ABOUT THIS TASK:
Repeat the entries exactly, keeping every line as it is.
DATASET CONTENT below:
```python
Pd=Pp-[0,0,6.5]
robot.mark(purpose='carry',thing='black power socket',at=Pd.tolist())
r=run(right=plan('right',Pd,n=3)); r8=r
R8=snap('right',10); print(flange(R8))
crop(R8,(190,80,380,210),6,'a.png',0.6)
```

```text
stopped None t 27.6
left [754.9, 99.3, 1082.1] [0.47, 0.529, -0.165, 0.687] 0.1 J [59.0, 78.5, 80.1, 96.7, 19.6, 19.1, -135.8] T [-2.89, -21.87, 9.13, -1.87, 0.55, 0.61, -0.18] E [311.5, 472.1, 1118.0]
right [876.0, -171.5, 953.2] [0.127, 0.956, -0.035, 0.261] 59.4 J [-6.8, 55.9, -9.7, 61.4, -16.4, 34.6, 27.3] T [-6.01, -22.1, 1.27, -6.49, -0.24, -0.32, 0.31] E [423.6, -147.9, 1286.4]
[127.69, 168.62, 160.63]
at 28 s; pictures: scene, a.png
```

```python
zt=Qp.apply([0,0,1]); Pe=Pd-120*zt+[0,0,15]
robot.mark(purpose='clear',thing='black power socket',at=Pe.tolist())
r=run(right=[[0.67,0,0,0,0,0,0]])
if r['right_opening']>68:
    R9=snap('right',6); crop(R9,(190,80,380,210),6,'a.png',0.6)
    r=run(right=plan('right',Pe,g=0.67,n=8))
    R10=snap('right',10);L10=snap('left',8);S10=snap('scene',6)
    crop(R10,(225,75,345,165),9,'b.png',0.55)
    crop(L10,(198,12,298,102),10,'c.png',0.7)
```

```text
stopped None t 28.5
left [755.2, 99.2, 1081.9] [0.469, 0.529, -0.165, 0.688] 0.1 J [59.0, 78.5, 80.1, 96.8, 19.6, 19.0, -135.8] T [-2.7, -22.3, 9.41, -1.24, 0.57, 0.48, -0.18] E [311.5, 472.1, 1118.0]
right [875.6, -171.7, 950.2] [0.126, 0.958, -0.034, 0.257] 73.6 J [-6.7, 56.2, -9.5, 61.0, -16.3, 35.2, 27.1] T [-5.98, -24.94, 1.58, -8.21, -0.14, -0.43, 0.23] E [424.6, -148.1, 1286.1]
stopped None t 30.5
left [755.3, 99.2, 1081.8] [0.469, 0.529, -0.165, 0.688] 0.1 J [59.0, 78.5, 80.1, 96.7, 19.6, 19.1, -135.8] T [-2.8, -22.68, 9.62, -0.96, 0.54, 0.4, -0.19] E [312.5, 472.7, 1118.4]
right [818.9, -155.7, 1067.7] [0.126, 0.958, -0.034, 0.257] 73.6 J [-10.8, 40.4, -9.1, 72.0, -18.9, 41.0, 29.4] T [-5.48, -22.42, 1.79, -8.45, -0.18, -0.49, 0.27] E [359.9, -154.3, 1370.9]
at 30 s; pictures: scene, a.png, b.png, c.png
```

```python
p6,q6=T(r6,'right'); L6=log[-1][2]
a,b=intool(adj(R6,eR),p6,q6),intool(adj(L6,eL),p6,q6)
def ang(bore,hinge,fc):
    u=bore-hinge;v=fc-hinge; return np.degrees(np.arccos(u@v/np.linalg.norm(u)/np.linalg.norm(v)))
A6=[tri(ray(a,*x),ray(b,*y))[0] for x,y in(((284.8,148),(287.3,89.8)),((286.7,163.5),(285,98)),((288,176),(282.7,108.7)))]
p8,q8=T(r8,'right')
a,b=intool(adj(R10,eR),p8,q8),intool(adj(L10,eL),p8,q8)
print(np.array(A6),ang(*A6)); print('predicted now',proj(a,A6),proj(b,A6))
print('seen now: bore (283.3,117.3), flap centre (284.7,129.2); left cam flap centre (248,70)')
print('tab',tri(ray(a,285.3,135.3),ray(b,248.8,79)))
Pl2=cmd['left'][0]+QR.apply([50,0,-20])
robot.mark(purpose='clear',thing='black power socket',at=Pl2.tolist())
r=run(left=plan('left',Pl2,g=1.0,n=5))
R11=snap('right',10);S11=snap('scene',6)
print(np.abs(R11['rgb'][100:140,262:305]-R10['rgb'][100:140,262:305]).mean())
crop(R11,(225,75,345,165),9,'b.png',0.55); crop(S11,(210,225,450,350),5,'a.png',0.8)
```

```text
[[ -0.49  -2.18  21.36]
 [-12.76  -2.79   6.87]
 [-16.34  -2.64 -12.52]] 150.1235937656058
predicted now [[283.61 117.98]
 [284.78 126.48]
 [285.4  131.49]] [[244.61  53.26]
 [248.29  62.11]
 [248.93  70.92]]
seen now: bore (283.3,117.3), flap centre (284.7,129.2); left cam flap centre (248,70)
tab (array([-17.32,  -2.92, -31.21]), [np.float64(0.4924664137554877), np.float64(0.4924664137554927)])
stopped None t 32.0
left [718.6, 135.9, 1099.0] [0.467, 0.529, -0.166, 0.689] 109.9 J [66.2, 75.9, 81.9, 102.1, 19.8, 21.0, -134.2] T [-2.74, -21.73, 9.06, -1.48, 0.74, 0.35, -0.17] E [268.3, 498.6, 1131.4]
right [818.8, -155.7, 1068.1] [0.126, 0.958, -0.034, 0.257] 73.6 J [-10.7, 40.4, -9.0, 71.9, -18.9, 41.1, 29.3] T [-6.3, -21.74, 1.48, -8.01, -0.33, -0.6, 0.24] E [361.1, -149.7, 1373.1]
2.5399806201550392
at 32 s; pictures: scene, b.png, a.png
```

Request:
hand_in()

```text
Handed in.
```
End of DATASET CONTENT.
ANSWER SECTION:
```python
Pd=Pp-[0,0,6.5]
robot.mark(purpose='carry',thing='black power socket',at=Pd.tolist())
r=run(right=plan('right',Pd,n=3)); r8=r
R8=snap('right',10); print(flange(R8))
crop(R8,(190,80,380,210),6,'a.png',0.6)
```

```text
stopped None t 27.6
left [754.9, 99.3, 1082.1] [0.47, 0.529, -0.165, 0.687] 0.1 J [59.0, 78.5, 80.1, 96.7, 19.6, 19.1, -135.8] T [-2.89, -21.87, 9.13, -1.87, 0.55, 0.61, -0.18] E [311.5, 472.1, 1118.0]
right [876.0, -171.5, 953.2] [0.127, 0.956, -0.035, 0.261] 59.4 J [-6.8, 55.9, -9.7, 61.4, -16.4, 34.6, 27.3] T [-6.01, -22.1, 1.27, -6.49, -0.24, -0.32, 0.31] E [423.6, -147.9, 1286.4]
[127.69, 168.62, 160.63]
at 28 s; pictures: scene, a.png
```

```python
zt=Qp.apply([0,0,1]); Pe=Pd-120*zt+[0,0,15]
robot.mark(purpose='clear',thing='black power socket',at=Pe.tolist())
r=run(right=[[0.67,0,0,0,0,0,0]])
if r['right_opening']>68:
    R9=snap('right',6); crop(R9,(190,80,380,210),6,'a.png',0.6)
    r=run(right=plan('right',Pe,g=0.67,n=8))
    R10=snap('right',10);L10=snap('left',8);S10=snap('scene',6)
    crop(R10,(225,75,345,165),9,'b.png',0.55)
    crop(L10,(198,12,298,102),10,'c.png',0.7)
```

```text
stopped None t 28.5
left [755.2, 99.2, 1081.9] [0.469, 0.529, -0.165, 0.688] 0.1 J [59.0, 78.5, 80.1, 96.8, 19.6, 19.0, -135.8] T [-2.7, -22.3, 9.41, -1.24, 0.57, 0.48, -0.18] E [311.5, 472.1, 1118.0]
right [875.6, -171.7, 950.2] [0.126, 0.958, -0.034, 0.257] 73.6 J [-6.7, 56.2, -9.5, 61.0, -16.3, 35.2, 27.1] T [-5.98, -24.94, 1.58, -8.21, -0.14, -0.43, 0.23] E [424.6, -148.1, 1286.1]
stopped None t 30.5
left [755.3, 99.2, 1081.8] [0.469, 0.529, -0.165, 0.688] 0.1 J [59.0, 78.5, 80.1, 96.7, 19.6, 19.1, -135.8] T [-2.8, -22.68, 9.62, -0.96, 0.54, 0.4, -0.19] E [312.5, 472.7, 1118.4]
right [818.9, -155.7, 1067.7] [0.126, 0.958, -0.034, 0.257] 73.6 J [-10.8, 40.4, -9.1, 72.0, -18.9, 41.0, 29.4] T [-5.48, -22.42, 1.79, -8.45, -0.18, -0.49, 0.27] E [359.9, -154.3, 1370.9]
at 30 s; pictures: scene, a.png, b.png, c.png
```

```python
p6,q6=T(r6,'right'); L6=log[-1][2]
a,b=intool(adj(R6,eR),p6,q6),intool(adj(L6,eL),p6,q6)
def ang(bore,hinge,fc):
    u=bore-hinge;v=fc-hinge; return np.degrees(np.arccos(u@v/np.linalg.norm(u)/np.linalg.norm(v)))
A6=[tri(ray(a,*x),ray(b,*y))[0] for x,y in(((284.8,148),(287.3,89.8)),((286.7,163.5),(285,98)),((288,176),(282.7,108.7)))]
p8,q8=T(r8,'right')
a,b=intool(adj(R10,eR),p8,q8),intool(adj(L10,eL),p8,q8)
print(np.array(A6),ang(*A6)); print('predicted now',proj(a,A6),proj(b,A6))
print('seen now: bore (283.3,117.3), flap centre (284.7,129.2); left cam flap centre (248,70)')
print('tab',tri(ray(a,285.3,135.3),ray(b,248.8,79)))
Pl2=cmd['left'][0]+QR.apply([50,0,-20])
robot.mark(purpose='clear',thing='black power socket',at=Pl2.tolist())
r=run(left=plan('left',Pl2,g=1.0,n=5))
R11=snap('right',10);S11=snap('scene',6)
print(np.abs(R11['rgb'][100:140,262:305]-R10['rgb'][100:140,262:305]).mean())
crop(R11,(225,75,345,165),9,'b.png',0.55); crop(S11,(210,225,450,350),5,'a.png',0.8)
```

```text
[[ -0.49  -2.18  21.36]
 [-12.76  -2.79   6.87]
 [-16.34  -2.64 -12.52]] 150.1235937656058
predicted now [[283.61 117.98]
 [284.78 126.48]
 [285.4  131.49]] [[244.61  53.26]
 [248.29  62.11]
 [248.93  70.92]]
seen now: bore (283.3,117.3), flap centre (284.7,129.2); left cam flap centre (248,70)
tab (array([-17.32,  -2.92, -31.21]), [np.float64(0.4924664137554877), np.float64(0.4924664137554927)])
stopped None t 32.0
left [718.6, 135.9, 1099.0] [0.467, 0.529, -0.166, 0.689] 109.9 J [66.2, 75.9, 81.9, 102.1, 19.8, 21.0, -134.2] T [-2.74, -21.73, 9.06, -1.48, 0.74, 0.35, -0.17] E [268.3, 498.6, 1131.4]
right [818.8, -155.7, 1068.1] [0.126, 0.958, -0.034, 0.257] 73.6 J [-10.7, 40.4, -9.0, 71.9, -18.9, 41.1, 29.3] T [-6.3, -21.74, 1.48, -8.01, -0.33, -0.6, 0.24] E [361.1, -149.7, 1373.1]
2.5399806201550392
at 32 s; pictures: scene, b.png, a.png
```

Request:
hand_in()

```text
Handed in.
```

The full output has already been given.